Darbym, by tenże postarał się o spory dzban gliniany do przechowywania wody gotowanej, który umieściliśmy w alkowie Moiry. Bones, Silver, Pew i ci z załogi, którzy uniknęli zarazy, zawdzięczali to jedynie swej tężyźnie fizycznej, a może byli tak przyzwyczajeni do życia w niechlujstwie, że nie szkodziły im opłakane warunki bytowania na pokładzie Konia morskiego.

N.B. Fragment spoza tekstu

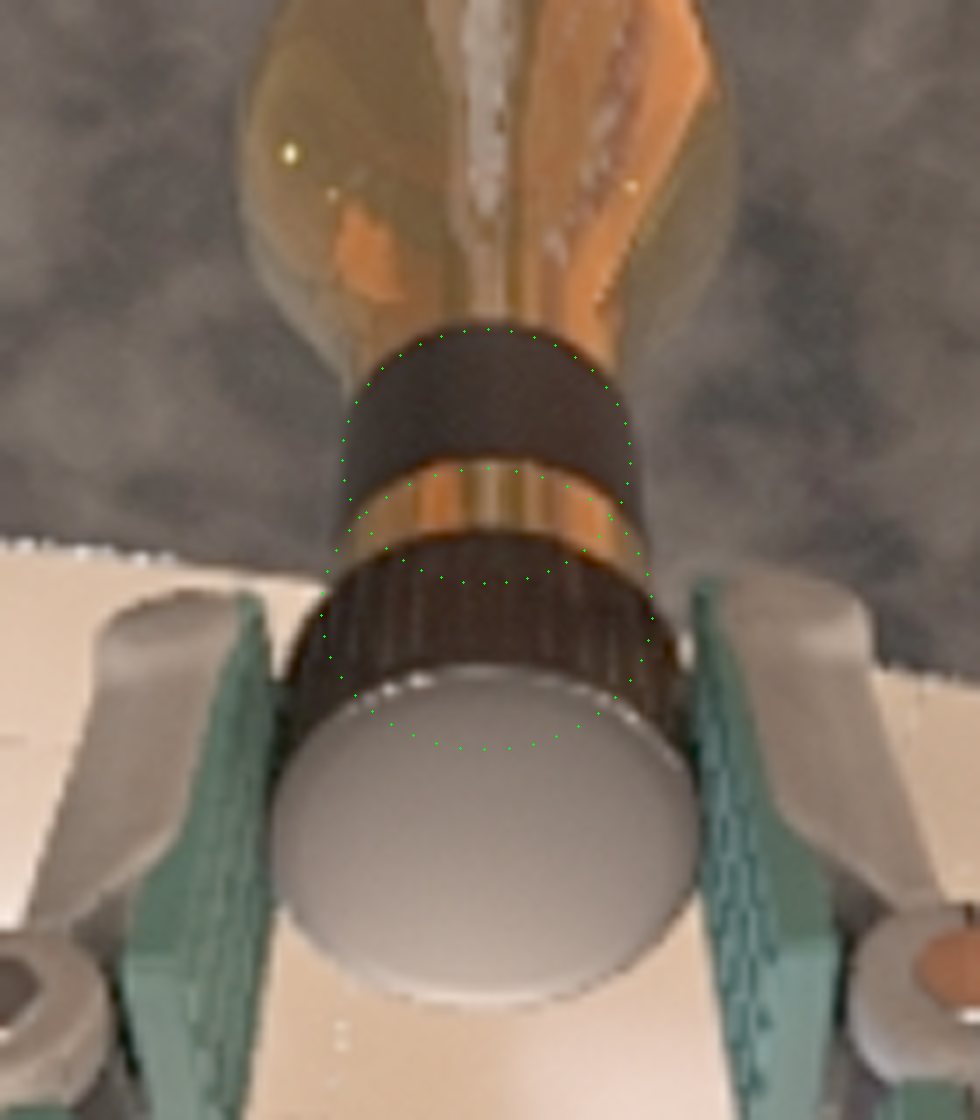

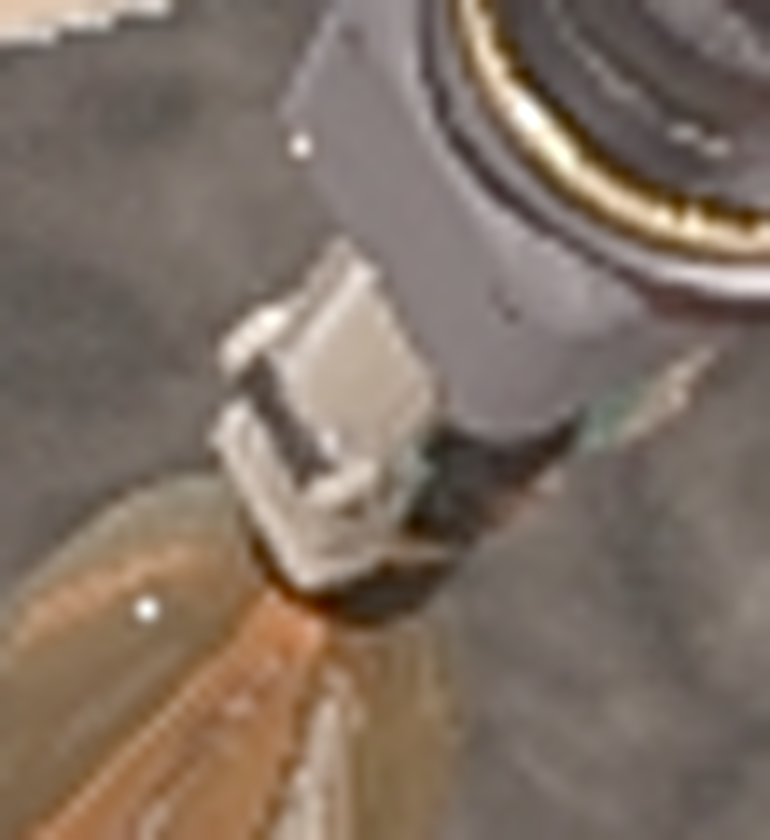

W tydzień od czasu, jakeśmy zwrócili ster ku zachodowi obaczyliśmy ujście szerokiej rzeki; doczekawszy przypływu, przejechaliśmy przez mierzeję i powlekliśmy się w górę rzeki pośród niskich, piaszczystych brzegów, porosłych gajami sosnowemi. Później wieczorem okrążyliśmy cypel lądu i zapuściliśmy kotwicę naprzeciwko mieściny, pobudowanej z drzewa i przylegającej do piaskowego wiszaru.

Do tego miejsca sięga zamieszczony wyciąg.